Su Bapa works at the integrative medicine center at the Good Samaritan Hospital in Corvallis because he has been curing people of terminal illnesses such as Lou Gherig's Disease in the small, church littered town of Corvallis, Oregon. He has a reputation of working miracles by teaching a technique called cyclic breathing, which he only teaches to students who are in need. He is working with my mother since she has chronic pain in her sacrum. He says she is a good student.
Su Bapa and I talked about how it didn't matter what the medical establishment approved of or not -- it was essential to keep doing good work and no one could stop us from doing it. He asked me how I got into plant medicine. I said it is what I love and there is no real explanation. He talked about the difference between transformation and superficial change.
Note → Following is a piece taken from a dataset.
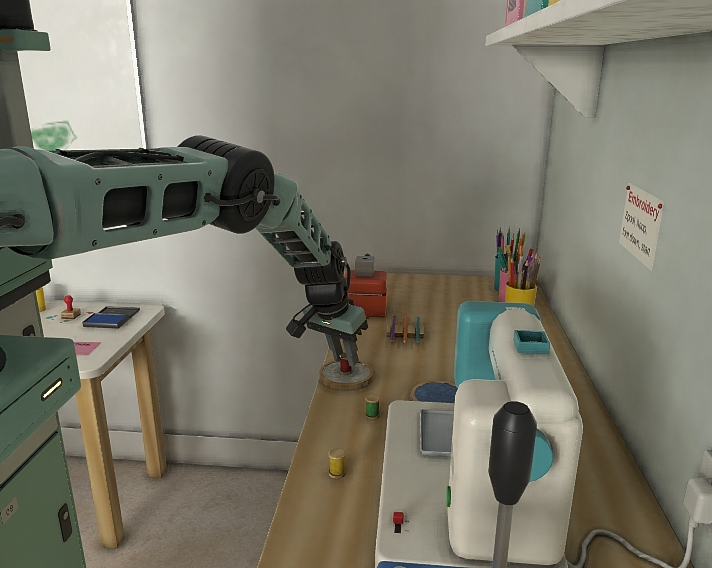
He thinks it is actually sad yoga has become so mainstream. "It is all happening on a superficial level and that doesn't do anyone any good." Or something like that. I am paraphrasing.
What is true transformation?
How long does it take?
Why do you do good things?
Why do I do good things?
Is the concept of health a fraud?
Is the idea of perfect health an illusion which keeps us from embracing the present?
Death is not a bad thing.
Death may be the kindest friend to walk with us and finally take us.
Take us home.
Take us to a place where we do not have to pretend to be better than we are, because we are fine all fucked up and confused.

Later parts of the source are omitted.